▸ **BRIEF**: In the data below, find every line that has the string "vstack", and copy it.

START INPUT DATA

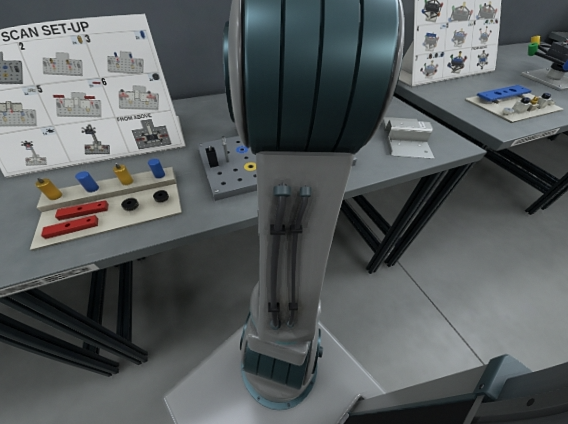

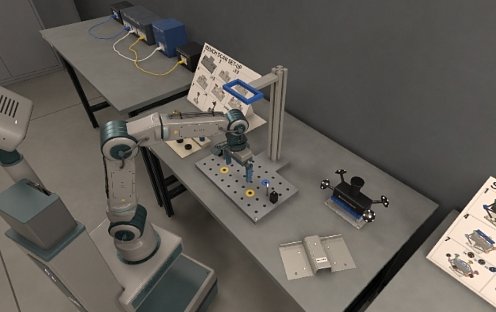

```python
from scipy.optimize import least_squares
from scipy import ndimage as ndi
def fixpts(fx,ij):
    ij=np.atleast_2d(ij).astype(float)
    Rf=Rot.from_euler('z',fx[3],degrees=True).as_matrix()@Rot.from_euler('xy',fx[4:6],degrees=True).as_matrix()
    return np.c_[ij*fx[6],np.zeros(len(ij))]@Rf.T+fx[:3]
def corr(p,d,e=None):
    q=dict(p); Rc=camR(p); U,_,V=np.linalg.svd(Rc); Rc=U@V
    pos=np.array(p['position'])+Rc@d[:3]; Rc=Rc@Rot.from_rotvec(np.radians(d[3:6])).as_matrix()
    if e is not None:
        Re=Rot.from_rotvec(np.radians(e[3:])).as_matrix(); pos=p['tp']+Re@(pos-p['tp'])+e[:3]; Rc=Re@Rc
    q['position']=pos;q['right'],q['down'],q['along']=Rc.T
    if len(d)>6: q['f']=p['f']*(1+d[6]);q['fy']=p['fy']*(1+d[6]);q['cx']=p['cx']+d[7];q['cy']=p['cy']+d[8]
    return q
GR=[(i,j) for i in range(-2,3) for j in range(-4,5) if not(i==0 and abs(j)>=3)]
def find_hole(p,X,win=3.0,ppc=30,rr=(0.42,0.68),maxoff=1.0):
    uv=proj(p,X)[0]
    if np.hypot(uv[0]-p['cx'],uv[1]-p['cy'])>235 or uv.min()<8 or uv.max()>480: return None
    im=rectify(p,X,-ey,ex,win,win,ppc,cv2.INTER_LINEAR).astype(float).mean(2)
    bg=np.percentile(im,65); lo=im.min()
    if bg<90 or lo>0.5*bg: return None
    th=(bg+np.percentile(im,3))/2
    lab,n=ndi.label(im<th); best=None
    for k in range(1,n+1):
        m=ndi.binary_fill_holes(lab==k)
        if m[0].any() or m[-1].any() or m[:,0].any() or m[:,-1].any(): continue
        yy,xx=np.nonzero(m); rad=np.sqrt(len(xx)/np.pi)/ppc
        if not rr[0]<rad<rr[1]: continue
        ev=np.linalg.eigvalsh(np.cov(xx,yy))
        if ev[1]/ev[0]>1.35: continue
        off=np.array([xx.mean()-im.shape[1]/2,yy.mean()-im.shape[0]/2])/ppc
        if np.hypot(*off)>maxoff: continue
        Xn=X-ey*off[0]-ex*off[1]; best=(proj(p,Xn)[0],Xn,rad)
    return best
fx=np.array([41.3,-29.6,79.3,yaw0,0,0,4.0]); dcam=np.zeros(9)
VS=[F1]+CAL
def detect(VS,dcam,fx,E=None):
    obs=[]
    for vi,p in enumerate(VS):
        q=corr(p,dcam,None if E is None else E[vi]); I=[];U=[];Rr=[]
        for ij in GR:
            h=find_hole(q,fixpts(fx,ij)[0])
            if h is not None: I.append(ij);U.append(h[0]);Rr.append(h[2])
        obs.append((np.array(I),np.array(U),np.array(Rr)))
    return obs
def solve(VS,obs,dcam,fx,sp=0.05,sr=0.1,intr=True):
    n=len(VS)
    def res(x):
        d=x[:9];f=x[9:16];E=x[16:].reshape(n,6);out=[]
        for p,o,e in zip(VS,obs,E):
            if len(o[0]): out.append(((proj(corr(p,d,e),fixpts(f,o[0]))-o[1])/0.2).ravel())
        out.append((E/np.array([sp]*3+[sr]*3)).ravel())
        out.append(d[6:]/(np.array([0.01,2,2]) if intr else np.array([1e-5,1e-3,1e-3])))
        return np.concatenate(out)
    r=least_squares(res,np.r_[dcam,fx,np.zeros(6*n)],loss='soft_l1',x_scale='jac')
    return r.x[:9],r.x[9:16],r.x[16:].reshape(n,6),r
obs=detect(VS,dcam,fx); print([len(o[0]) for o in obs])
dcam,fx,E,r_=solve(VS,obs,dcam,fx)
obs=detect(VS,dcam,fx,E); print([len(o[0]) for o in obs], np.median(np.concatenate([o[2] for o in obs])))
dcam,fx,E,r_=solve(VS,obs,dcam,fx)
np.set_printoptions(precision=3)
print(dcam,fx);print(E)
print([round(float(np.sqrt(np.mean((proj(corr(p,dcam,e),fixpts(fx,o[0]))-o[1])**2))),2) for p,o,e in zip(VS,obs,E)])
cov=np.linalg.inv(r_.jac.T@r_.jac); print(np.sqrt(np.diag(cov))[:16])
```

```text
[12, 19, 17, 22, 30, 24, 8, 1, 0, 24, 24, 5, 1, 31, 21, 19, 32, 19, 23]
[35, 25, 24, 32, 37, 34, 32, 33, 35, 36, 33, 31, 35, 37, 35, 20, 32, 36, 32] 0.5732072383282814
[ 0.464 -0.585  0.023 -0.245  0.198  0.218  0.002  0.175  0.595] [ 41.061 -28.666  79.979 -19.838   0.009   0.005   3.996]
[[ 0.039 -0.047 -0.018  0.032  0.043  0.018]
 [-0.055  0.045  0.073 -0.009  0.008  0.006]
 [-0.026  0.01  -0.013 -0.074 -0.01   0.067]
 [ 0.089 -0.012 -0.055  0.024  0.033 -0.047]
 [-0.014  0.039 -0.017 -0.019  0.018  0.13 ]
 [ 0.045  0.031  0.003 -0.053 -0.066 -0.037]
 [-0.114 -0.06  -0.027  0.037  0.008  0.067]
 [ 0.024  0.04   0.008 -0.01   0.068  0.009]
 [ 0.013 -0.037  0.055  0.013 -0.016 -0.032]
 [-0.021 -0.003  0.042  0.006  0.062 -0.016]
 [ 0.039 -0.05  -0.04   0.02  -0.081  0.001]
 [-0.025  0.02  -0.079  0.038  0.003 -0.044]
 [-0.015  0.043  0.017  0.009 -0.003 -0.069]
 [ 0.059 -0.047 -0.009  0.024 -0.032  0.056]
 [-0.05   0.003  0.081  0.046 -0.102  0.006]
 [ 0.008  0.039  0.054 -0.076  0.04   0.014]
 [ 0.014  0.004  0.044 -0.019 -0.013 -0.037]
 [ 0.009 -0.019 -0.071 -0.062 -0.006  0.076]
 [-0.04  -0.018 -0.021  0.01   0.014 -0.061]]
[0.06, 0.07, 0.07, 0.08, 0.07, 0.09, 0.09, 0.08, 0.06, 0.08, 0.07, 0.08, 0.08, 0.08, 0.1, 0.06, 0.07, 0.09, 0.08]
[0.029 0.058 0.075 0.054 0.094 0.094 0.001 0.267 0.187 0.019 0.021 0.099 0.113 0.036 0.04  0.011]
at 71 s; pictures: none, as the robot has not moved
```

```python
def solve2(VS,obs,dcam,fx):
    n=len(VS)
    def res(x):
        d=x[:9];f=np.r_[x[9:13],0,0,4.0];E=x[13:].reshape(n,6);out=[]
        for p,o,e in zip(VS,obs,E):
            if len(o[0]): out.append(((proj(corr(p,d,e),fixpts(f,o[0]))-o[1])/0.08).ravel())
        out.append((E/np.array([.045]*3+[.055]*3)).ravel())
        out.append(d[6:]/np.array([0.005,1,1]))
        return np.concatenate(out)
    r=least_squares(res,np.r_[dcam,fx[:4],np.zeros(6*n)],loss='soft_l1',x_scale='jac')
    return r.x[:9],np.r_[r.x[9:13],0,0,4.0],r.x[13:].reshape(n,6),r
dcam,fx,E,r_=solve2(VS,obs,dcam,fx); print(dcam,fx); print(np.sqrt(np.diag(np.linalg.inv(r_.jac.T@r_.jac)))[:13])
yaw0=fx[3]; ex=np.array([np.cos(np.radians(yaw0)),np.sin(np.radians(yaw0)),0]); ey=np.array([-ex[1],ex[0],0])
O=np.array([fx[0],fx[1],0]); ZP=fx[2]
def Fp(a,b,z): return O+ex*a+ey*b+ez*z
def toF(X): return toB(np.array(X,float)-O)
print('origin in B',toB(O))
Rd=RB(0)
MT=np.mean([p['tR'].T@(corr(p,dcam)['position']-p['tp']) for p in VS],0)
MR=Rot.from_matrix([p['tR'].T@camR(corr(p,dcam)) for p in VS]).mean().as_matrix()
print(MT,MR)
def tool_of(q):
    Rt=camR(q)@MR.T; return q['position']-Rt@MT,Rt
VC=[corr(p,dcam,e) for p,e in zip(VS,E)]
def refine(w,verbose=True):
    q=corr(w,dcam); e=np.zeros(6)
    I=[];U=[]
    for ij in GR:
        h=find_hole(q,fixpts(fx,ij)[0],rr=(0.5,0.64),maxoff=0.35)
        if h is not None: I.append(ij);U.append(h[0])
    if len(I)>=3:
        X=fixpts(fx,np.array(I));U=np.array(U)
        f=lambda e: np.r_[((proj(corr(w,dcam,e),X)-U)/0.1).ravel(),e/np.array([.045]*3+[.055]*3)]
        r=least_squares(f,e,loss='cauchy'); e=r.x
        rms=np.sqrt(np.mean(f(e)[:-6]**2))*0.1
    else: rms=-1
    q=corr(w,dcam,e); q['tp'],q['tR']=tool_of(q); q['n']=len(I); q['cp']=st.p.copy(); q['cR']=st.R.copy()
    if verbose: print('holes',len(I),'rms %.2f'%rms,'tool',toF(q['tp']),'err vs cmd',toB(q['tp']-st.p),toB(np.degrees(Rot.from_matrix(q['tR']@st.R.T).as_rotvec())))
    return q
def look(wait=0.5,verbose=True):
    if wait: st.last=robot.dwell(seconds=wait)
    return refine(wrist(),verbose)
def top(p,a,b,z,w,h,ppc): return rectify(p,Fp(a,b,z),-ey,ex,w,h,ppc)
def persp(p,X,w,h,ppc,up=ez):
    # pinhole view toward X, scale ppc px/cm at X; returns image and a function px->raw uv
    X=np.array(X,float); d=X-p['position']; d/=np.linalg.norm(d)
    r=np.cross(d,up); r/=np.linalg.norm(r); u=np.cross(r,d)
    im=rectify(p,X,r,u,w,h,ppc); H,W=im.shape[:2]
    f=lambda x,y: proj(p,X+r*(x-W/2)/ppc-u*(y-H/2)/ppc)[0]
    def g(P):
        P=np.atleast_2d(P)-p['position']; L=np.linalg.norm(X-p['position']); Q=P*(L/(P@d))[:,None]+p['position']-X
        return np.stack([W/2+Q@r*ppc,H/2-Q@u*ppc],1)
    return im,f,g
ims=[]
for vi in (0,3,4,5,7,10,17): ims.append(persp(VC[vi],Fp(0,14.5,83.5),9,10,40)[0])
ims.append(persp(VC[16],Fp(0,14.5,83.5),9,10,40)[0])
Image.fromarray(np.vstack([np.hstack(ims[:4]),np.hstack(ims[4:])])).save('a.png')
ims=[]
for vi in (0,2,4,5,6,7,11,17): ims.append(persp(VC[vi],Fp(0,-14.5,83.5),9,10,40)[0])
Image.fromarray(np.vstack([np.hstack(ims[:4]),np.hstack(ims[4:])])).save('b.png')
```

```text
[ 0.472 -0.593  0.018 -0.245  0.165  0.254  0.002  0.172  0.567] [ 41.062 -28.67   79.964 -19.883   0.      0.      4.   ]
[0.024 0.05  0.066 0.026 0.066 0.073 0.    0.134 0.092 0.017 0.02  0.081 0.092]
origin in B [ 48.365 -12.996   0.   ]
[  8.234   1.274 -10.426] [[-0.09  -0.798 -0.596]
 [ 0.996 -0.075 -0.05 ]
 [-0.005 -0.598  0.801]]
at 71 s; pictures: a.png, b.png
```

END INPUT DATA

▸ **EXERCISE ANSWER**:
Image.fromarray(np.vstack([np.hstack(ims[:4]),np.hstack(ims[4:])])).save('a.png')
Image.fromarray(np.vstack([np.hstack(ims[:4]),np.hstack(ims[4:])])).save('b.png')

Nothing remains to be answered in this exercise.